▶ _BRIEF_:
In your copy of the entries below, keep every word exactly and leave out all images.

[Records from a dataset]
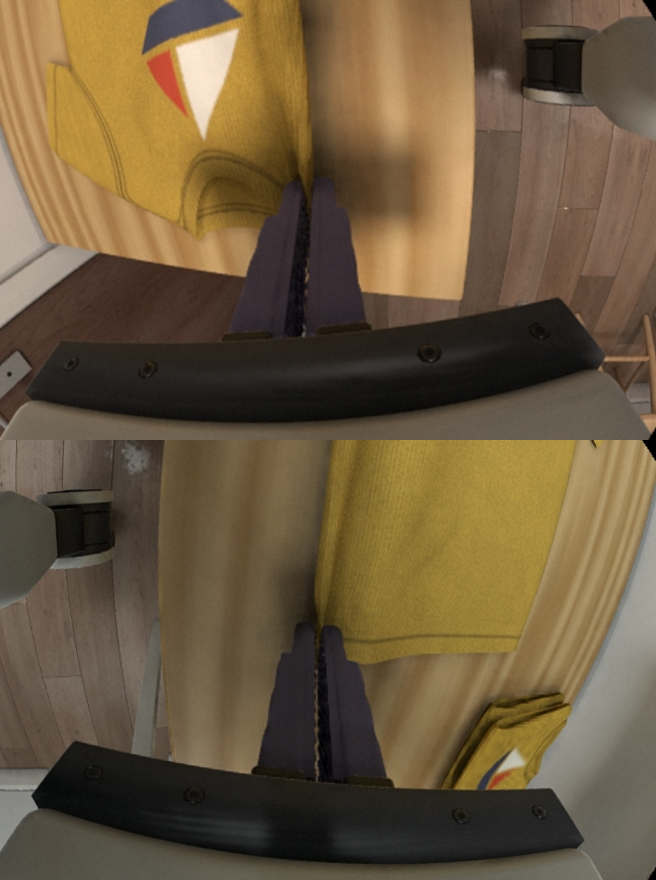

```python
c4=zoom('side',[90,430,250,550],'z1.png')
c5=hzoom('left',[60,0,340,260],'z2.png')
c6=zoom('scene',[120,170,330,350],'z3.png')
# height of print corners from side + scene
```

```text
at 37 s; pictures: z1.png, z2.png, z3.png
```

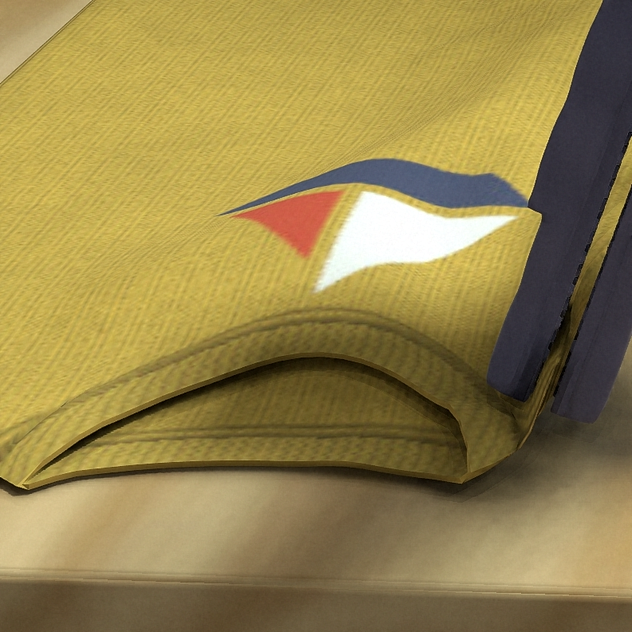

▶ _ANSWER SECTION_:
```python
c4=zoom('side',[90,430,250,550],'z1.png')
c5=hzoom('left',[60,0,340,260],'z2.png')
c6=zoom('scene',[120,170,330,350],'z3.png')
# height of print corners from side + scene
```

```text
at 37 s; pictures: z1.png, z2.png, z3.png
```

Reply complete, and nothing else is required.